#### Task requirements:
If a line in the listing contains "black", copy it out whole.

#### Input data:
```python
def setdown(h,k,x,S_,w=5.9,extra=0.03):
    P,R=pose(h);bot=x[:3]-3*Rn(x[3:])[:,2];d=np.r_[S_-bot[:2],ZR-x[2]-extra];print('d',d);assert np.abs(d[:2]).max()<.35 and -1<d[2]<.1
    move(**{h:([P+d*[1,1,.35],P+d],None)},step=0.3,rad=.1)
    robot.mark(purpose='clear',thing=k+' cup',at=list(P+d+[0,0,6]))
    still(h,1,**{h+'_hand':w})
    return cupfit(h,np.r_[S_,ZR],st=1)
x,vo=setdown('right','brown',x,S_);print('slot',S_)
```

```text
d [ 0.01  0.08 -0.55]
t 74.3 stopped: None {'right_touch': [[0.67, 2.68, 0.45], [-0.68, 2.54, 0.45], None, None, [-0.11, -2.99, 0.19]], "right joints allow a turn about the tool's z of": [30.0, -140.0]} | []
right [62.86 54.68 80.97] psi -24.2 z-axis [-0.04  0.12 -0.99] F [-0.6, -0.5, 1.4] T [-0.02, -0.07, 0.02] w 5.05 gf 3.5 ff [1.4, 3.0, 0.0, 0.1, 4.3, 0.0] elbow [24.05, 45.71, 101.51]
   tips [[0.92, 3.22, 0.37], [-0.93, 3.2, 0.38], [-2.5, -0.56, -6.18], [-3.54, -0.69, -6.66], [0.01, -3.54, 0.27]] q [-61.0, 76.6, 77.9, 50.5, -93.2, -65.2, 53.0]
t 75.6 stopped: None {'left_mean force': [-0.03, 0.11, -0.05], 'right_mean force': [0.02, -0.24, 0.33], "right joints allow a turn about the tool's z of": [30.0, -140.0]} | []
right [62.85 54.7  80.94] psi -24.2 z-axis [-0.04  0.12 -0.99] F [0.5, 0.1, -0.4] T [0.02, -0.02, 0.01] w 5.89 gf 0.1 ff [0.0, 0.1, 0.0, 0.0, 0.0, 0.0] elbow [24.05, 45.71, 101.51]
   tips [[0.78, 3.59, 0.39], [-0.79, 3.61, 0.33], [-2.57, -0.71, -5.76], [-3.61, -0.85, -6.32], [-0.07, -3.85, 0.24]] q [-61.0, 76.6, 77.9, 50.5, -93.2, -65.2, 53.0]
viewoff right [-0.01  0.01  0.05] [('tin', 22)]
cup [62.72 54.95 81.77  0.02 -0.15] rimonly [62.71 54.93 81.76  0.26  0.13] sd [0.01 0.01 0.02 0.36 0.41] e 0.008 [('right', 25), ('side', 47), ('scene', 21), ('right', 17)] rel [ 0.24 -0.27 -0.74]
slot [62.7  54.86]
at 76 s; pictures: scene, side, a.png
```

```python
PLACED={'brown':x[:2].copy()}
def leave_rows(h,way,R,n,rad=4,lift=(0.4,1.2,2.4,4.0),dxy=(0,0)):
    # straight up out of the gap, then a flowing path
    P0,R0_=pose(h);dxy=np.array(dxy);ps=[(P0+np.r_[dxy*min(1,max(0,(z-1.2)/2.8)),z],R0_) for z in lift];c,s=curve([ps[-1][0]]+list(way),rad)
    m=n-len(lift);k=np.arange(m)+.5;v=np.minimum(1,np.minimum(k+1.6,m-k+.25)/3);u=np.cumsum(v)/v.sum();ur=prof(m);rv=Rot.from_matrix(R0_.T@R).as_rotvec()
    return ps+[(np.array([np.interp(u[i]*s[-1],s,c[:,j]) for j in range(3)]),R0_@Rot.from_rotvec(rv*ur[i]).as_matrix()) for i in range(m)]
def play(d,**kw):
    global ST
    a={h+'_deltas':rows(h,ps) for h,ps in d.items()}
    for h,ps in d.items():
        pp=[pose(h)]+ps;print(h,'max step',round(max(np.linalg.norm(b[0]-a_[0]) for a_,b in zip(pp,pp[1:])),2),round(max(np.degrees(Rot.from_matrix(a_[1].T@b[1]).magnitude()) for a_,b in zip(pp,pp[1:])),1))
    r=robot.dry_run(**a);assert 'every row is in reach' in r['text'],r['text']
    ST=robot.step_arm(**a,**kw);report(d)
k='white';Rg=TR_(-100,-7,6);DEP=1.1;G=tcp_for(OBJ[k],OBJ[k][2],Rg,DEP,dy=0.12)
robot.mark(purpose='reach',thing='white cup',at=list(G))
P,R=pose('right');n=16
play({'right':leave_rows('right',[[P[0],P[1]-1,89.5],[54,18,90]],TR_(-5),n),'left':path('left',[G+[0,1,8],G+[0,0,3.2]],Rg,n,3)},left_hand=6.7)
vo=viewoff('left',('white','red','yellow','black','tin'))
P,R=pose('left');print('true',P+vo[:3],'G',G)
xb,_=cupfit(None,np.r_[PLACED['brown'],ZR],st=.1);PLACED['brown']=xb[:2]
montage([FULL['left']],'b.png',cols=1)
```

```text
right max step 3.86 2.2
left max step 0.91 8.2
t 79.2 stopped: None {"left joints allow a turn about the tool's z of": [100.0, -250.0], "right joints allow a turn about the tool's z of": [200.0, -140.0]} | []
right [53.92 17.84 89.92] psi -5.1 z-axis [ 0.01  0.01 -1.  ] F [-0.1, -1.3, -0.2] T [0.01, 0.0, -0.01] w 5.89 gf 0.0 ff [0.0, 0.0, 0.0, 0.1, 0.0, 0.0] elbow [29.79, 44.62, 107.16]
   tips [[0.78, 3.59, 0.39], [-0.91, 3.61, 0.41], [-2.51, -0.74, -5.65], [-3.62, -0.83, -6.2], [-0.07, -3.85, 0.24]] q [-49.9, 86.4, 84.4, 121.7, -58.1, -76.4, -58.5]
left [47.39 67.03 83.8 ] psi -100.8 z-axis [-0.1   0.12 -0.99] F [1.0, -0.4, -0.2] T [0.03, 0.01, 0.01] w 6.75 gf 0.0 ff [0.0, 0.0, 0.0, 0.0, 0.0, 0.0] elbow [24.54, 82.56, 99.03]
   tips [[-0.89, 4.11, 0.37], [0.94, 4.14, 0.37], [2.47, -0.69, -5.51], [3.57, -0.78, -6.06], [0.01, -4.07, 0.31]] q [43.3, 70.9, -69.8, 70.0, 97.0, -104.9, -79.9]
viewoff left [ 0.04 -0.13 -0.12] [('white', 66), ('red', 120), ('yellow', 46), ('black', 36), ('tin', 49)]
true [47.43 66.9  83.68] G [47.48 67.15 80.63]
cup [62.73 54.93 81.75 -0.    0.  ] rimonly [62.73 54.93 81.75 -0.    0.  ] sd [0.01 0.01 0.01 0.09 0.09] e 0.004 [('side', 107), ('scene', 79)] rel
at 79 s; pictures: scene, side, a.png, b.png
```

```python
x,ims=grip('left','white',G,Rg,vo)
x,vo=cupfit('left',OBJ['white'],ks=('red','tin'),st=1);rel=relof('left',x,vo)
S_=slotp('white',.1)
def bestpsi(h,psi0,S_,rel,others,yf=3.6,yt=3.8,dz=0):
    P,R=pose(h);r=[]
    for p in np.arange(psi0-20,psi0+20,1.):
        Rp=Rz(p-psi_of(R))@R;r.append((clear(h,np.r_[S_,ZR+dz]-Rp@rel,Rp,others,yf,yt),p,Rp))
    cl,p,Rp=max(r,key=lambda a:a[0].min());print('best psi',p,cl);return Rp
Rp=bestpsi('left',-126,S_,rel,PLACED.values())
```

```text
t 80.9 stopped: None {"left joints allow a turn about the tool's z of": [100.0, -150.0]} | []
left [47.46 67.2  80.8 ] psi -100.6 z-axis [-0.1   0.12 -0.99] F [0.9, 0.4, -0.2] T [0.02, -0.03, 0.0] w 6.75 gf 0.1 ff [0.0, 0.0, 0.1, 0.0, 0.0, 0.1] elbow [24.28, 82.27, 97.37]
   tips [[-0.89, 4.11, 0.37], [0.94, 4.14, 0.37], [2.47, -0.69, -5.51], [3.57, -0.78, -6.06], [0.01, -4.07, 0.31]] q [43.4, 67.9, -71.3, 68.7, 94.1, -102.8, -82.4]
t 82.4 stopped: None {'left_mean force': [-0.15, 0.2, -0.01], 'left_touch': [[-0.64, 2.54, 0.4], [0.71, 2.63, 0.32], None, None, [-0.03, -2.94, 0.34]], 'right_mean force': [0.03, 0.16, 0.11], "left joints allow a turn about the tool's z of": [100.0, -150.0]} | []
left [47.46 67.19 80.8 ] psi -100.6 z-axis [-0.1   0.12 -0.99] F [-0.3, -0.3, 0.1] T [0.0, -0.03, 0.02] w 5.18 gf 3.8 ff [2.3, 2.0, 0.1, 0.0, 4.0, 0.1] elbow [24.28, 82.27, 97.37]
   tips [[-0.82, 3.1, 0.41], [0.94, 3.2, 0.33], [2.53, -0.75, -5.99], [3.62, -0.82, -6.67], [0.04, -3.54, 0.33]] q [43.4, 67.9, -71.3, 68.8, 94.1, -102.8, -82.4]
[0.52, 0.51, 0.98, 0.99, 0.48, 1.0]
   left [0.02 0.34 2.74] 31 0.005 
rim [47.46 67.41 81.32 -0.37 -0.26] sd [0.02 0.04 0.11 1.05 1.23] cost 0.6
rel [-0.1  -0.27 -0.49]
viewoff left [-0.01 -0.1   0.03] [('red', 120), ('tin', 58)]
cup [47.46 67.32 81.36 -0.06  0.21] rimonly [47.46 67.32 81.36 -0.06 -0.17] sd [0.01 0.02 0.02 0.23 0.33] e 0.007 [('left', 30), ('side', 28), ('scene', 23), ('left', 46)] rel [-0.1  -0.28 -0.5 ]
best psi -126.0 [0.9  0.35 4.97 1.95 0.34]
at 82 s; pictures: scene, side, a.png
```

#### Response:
vo=viewoff('left',('white','red','yellow','black','tin'))
viewoff left [ 0.04 -0.13 -0.12] [('white', 66), ('red', 120), ('yellow', 46), ('black', 36), ('tin', 49)]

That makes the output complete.